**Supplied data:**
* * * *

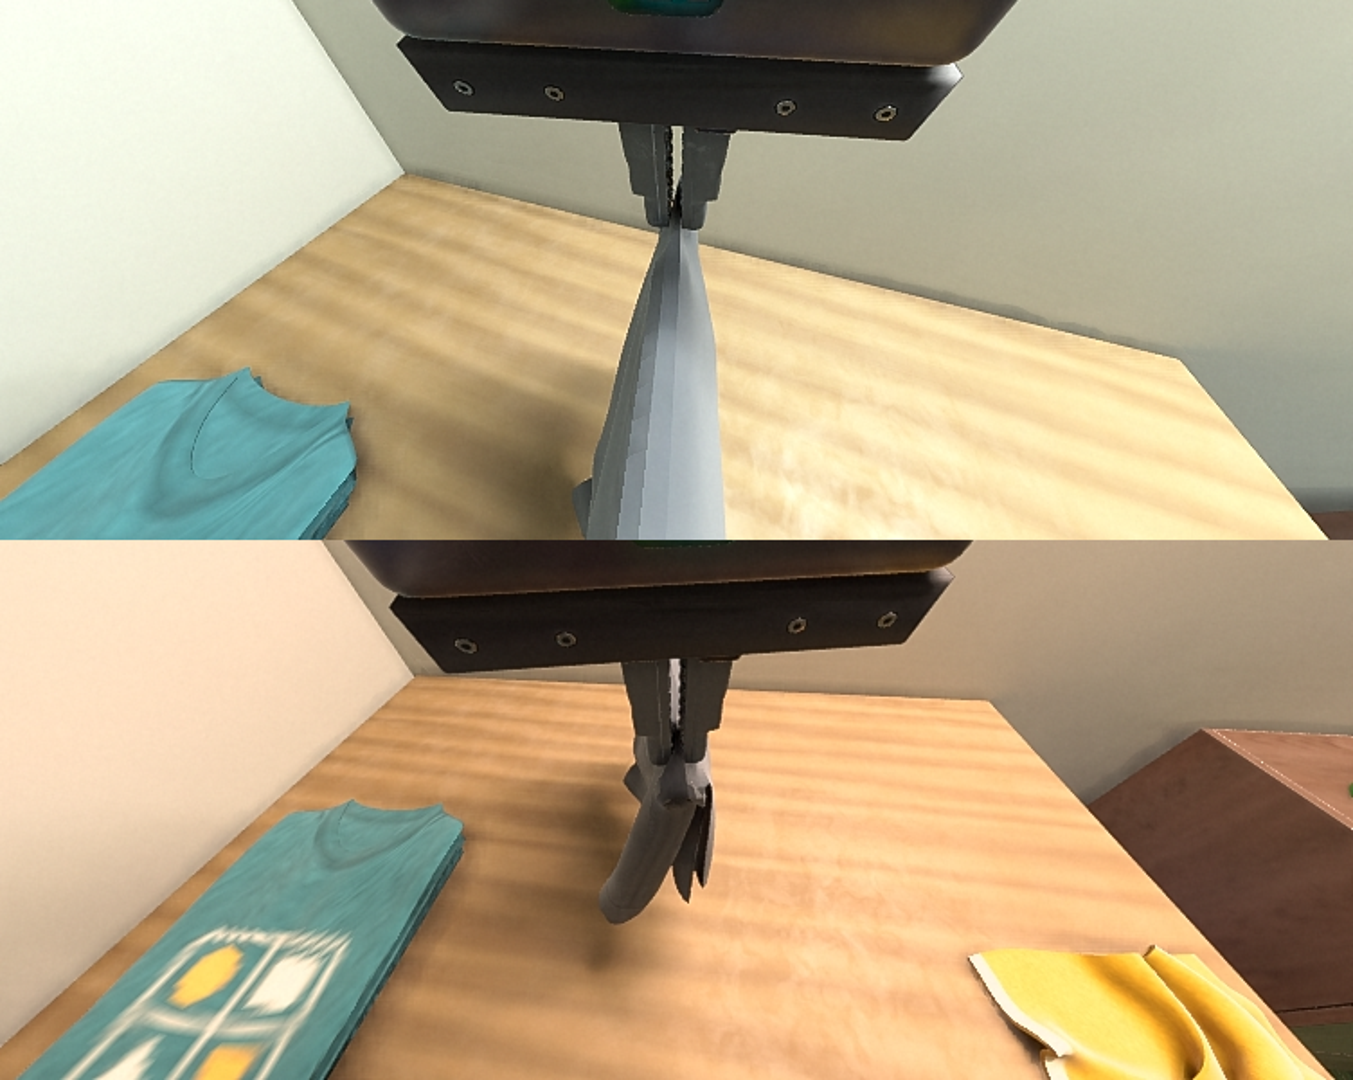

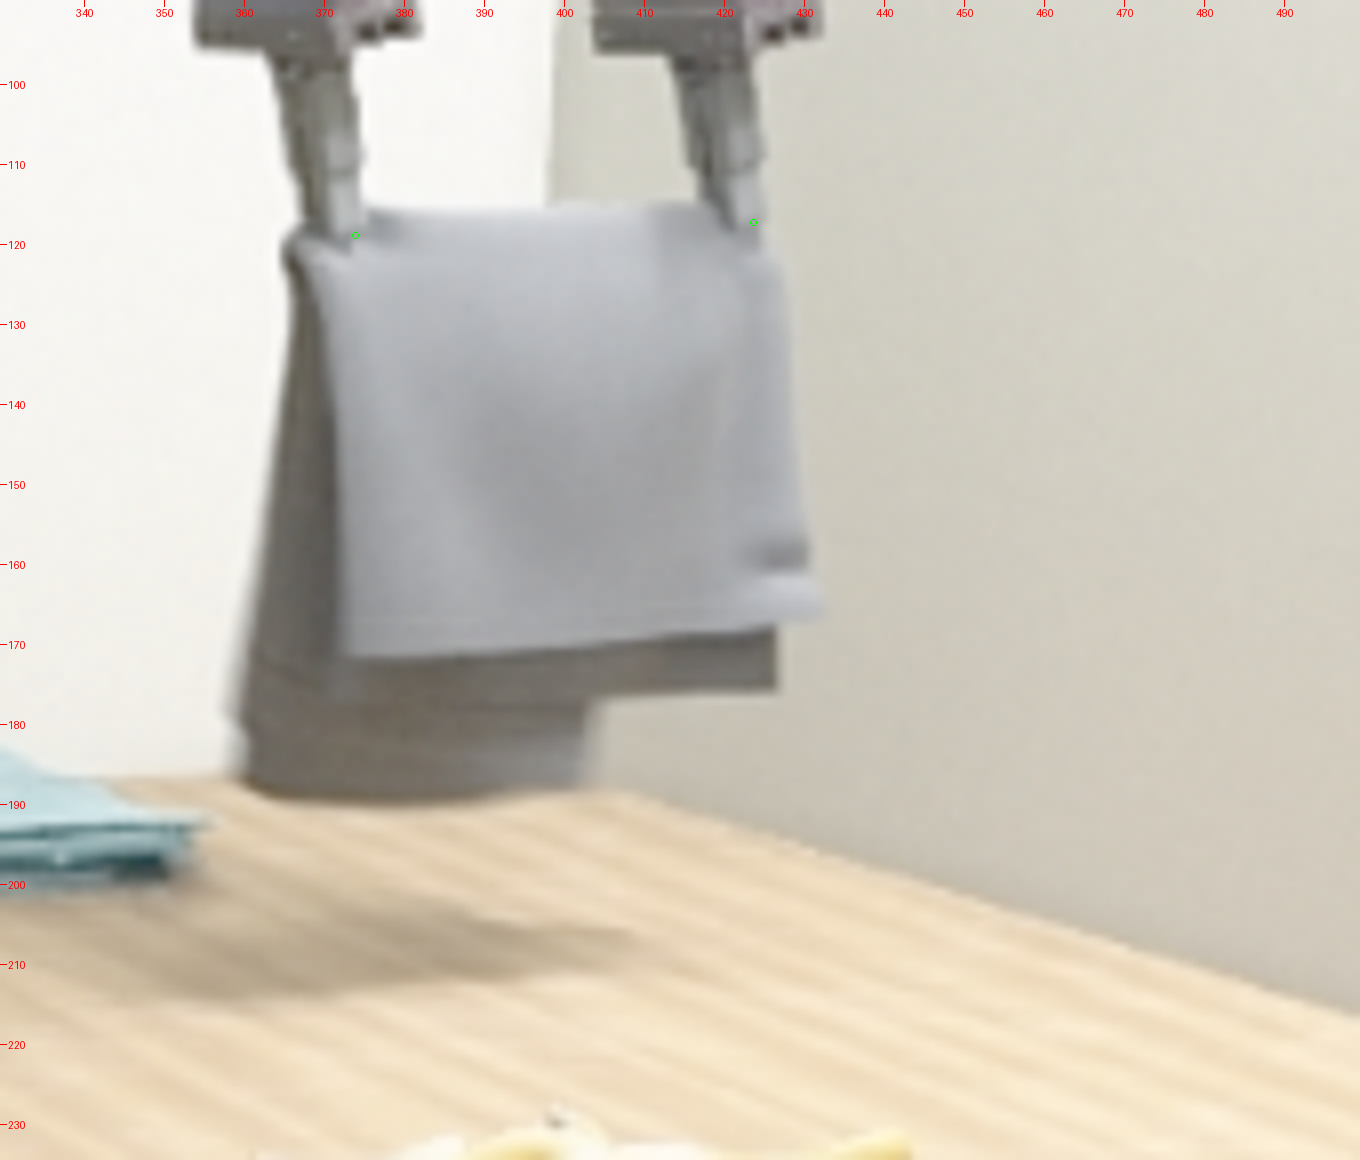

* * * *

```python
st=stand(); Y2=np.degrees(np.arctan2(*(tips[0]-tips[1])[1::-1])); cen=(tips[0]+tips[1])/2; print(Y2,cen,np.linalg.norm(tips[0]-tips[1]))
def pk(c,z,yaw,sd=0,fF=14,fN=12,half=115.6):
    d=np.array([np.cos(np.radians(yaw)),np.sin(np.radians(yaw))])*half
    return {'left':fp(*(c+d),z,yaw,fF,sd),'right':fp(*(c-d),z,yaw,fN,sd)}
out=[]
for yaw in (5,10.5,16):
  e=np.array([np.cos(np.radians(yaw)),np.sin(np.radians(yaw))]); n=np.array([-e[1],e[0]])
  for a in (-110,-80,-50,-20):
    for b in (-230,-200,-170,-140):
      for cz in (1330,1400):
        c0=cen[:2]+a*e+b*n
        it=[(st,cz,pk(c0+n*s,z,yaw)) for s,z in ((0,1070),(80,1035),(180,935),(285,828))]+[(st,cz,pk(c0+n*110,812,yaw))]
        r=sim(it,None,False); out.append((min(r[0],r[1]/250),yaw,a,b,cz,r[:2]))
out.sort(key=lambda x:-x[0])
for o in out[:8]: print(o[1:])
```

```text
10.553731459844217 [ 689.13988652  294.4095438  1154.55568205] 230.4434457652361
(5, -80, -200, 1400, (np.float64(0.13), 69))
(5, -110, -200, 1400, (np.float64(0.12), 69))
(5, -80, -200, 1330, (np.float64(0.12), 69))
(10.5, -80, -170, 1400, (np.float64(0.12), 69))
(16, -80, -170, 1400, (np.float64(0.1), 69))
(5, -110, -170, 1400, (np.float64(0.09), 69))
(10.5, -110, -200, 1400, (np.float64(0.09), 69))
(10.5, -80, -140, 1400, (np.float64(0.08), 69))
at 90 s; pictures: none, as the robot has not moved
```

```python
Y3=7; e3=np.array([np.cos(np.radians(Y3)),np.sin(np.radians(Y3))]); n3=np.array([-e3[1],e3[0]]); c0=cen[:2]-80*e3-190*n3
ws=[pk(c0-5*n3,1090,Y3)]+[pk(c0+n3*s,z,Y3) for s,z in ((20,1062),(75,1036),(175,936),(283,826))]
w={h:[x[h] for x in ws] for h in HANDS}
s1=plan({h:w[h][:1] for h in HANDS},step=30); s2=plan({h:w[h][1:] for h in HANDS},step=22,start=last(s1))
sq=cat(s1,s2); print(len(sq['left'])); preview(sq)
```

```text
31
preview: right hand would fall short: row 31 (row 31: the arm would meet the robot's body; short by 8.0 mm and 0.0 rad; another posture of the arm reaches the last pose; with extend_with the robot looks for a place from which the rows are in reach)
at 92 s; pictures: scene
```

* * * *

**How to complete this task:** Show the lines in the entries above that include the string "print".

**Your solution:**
st=stand(); Y2=np.degrees(np.arctan2(*(tips[0]-tips[1])[1::-1])); cen=(tips[0]+tips[1])/2; print(Y2,cen,np.linalg.norm(tips[0]-tips[1]))
for o in out[:8]: print(o[1:])
sq=cat(s1,s2); print(len(sq['left'])); preview(sq)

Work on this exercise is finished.